ESTRATÉGIA, ÓH ESTRATÉGIA!...

“Beneficium accipere libertatem est vendere”
(Aceitar um benefício é vender a Liberdade).
Publilius Syrius, século I, a.c.

Se bem estão lembrados o Sr. Ministro da Defesa – presume-se que por ordem do Chefe do Governo, dado ser ele o primeiro responsável pela Política de Defesa Nacional – solicitou a um grupo de 27 personalidades, com provas dadas em diferentes sectores da vida nacional, a elaboração de uma proposta de um novo Conceito Estratégico de Defesa Nacional (CEDN).

Antes do grupo ter começado a trabalhar atrevi-me a fazer algumas considerações das quais, é justo referir, ter-me enganado numa: a de ter augurado (dado o elevado número de elementos que o compunham e o curto prazo fixado) que teriam muita dificuldade em ter o documento pronto. Mas, o que é certo, é que o conseguiram e não consta que as suas 109 páginas sejam despiciendas.

Desse facto me penalizo, ao mesmo tempo que realço o feito.

No restante, porém, não me enganei muito, sobretudo no parecer que tudo não serviria mais do que para “épater le bourgeois” e que, no fim, o papiro iria para a gaveta.

Não me passa pela cabeça ir analisar o que ficou escrito no sentido de o “criticar” mas, talvez, seja pertinente fazer alguns comentários, à volta do mesmo.

A primeira consideração é a de que seria desnecessário o trabalho. Porquê?

Porque do anterior nada de significativo mudou (a não ser uma coisa): não mudou a geografia, nem o carácter das pessoas, nem as ameaças ou riscos – foram apenas diminuindo as nossas capacidades…

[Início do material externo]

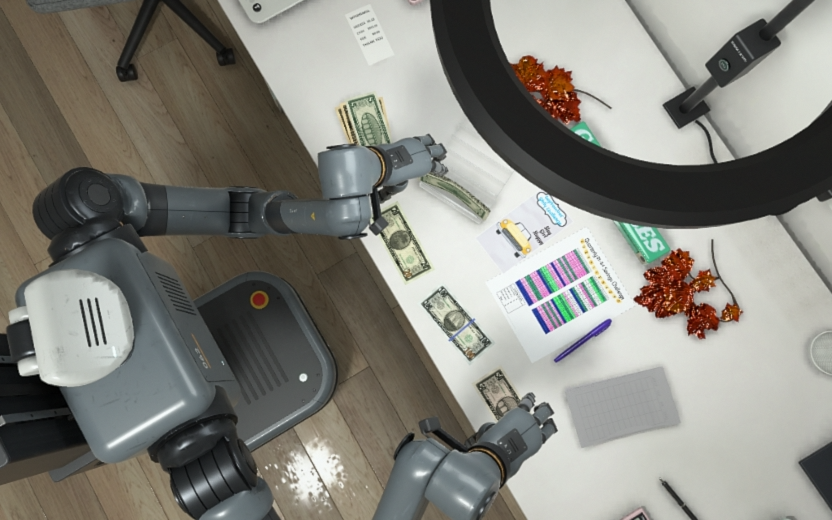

O que mudou – e sobreleva tudo o resto – foi o desregramento financeiro medonho que colocou o país à beira da bancarrota, e debaixo do escrutínio de uma comissão internacional (e internacionalista), que reduziu grande parte da Soberania Nacional, a estilhas.

Logo, seria natural que o CEDN a delinear incidisse sobre este ponto (que impede, na prática, a decisão sobre qualquer outro).

Ou seja e em súmula, como pôr a “Troika” daqui para fora.

Mas nada disto se passou nem o Ministro Gaspar deixava…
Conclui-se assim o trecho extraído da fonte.